La Danse des flamants roses, Yara El Ghadbran
18 Octobre 2024 , Rédigé par joël jégouzo Publié dans #en lisant - en relisant
La mer morte s'est asséchée, imagine l'autrice. A peine une utopie, tant cette mer est menacée par le changement climatique. Asséchée, elle est devenue le refuge des flamants roses, l'une des rares espèces animales à avoir su s'adapter à un territoire aussi hostile, établie déjà sur les hauts plateaux d'Amérique du Sud dans des lacs salés asséchés. La mer moribonde, une maladie dite du sel s'y est propagée, aussi virulente que l'a été le Covid, et qui décide les autorités à confiner toutes les populations qui l'habitent. Bien sûr il faut non seulement enfermer les contaminés, mais aussi soustraire le traitement qui leur est réservé aux regards internationaux : l'armée (laquelle ? On ne se le demande plus...), y fait des incursions violentes, massacrant tout être qu'elle rencontre. Des milliers d'être humains se trouvent ainsi pris au piège, juifs comme palestiniens. Là est l'utopie : que les palestiniens ne soient plus les seuls victimes prises au piège...
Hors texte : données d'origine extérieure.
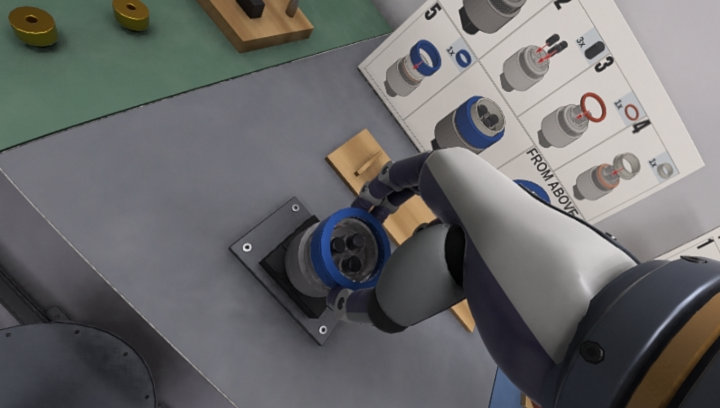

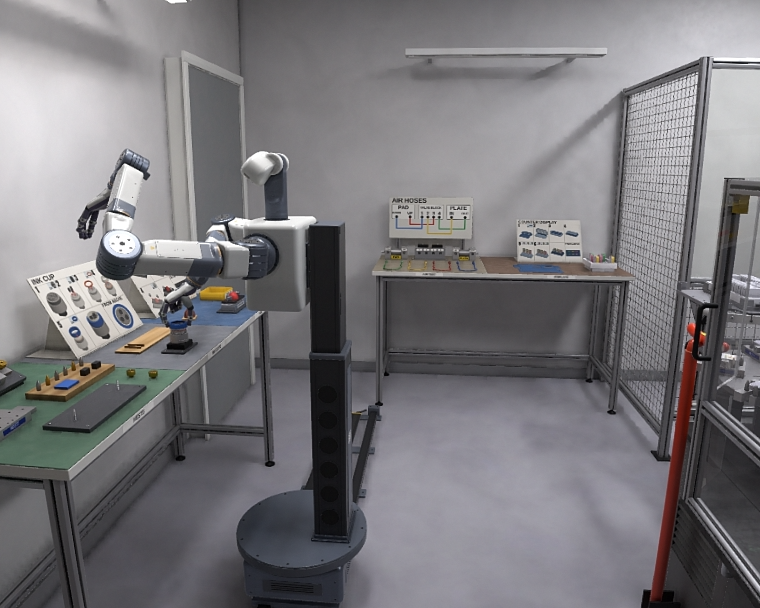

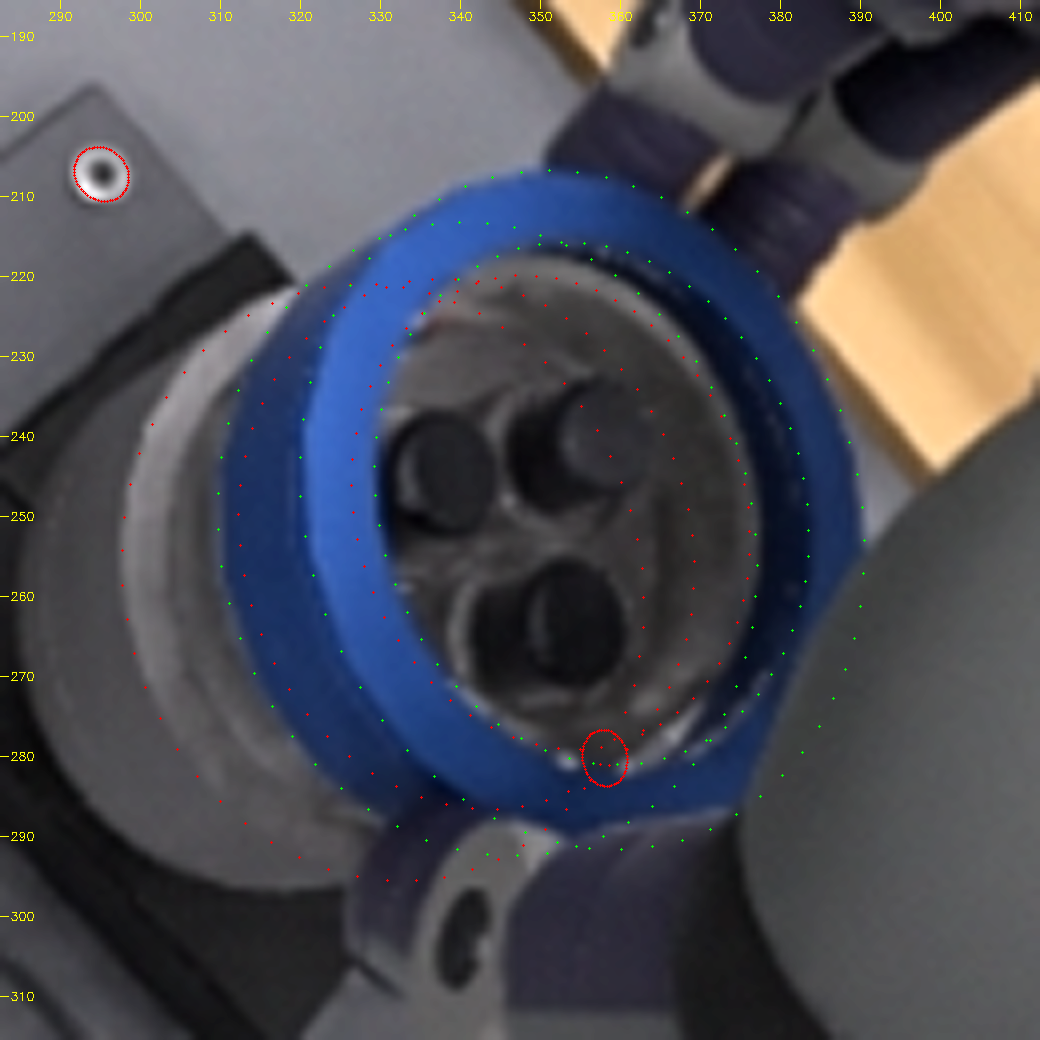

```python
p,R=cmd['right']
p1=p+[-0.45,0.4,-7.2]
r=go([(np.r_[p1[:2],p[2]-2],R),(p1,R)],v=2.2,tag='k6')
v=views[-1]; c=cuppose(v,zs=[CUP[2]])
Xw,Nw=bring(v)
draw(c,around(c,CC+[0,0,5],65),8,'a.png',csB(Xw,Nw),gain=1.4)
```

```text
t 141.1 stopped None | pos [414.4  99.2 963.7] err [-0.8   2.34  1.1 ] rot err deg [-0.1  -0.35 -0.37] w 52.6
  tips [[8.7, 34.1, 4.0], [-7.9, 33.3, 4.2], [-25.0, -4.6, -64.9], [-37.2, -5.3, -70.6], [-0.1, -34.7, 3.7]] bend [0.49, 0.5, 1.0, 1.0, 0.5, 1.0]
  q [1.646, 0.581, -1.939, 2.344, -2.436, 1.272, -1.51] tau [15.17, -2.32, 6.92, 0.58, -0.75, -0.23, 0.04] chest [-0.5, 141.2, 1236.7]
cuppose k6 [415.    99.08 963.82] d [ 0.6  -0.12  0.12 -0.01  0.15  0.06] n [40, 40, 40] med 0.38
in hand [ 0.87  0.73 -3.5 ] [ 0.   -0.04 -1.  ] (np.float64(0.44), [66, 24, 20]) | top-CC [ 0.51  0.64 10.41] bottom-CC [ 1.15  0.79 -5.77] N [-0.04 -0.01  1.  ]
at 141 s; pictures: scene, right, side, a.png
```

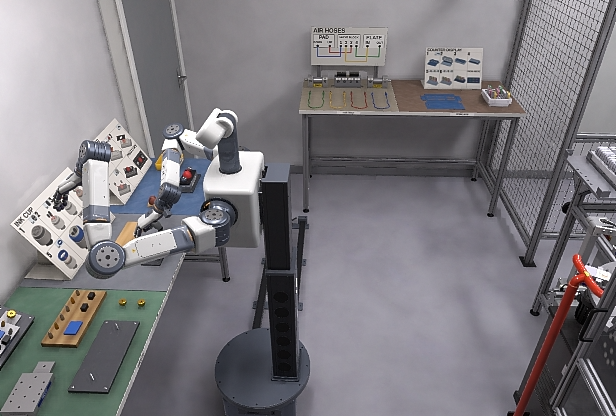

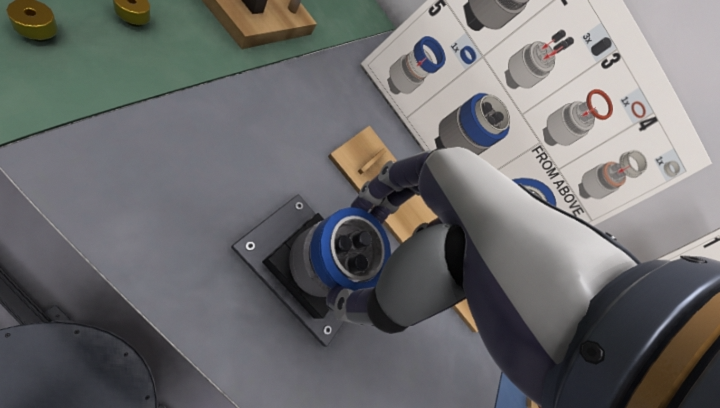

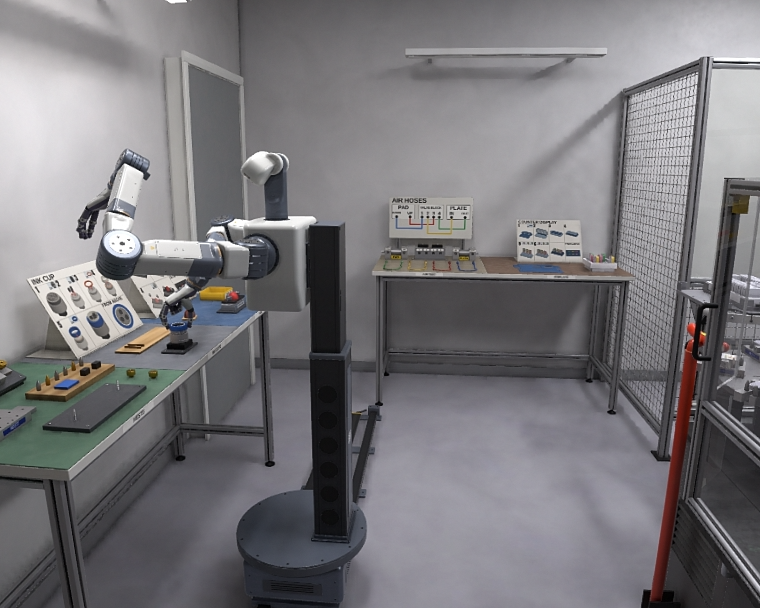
L'état a donc verrouillé la vallée et le monde a tourné le dos sur le sort des populations qu'on y a enfermées...
Derrière le mur, côté état hébreu, indifférent au sort des habitants du ghetto, la vie occidentale reprend ses «droits» abjectes. Tandis que de l'autre côté du mur, la vie finit par se maintenir. Déjà la faune et la flore s'adaptent, prolifèrent, tandis que les survivants humains peu à peu y construisent une autre civilisation, perdue désormais.
«Alors on a oublié le monde à notre tour », écrit l'un des personnages du roman. Les survivants bâtissent. Alef, le premier enfant né dans la vallée après l'évaporation de la Mer morte, premier enfant du sel, fils d'une botaniste palestinienne et d'un rabbin israélien, incarne l'espoir d'un monde autre. D'un monde où le vivant serait placé en son centre. Le vivant, élargi au monde des animaux qui sont ici des personnages à part entière telle l'araignée Ankabout. Des personnages non humanisés mais ancrés dans leur propre logique, en marge de la nôtre, forts d'une intelligence qui n'est pas la nôtre et contribue, avec la nôtre, à faire germer ce monde nouveau.
C'est la grande force du roman, son grand rêve aussi, dans lequel l'autrice avoue se réfugier quand de Palestine, dont elle est une enfant, lui vient l'horreur sur laquelle les dirigeants du monde occidental ont choisi de s'asseoir. Elle rêve qu'elle vit parmi les flamants roses, qu'elle accomplit, ne serait-ce qu'en rêve, le mot d'ordre de Jacques Rancière : «Au fond, la rupture ce n'est pas de vaincre l'ennemi, c'est de cesser de vivre dans le monde que cet ennemi a construit ».
Yara El Ghadbran, La Danse des Flamants roses, éditions Mémoire d'encrier, avril 2024, 272 pages, 22 euros, ean : 978289712981.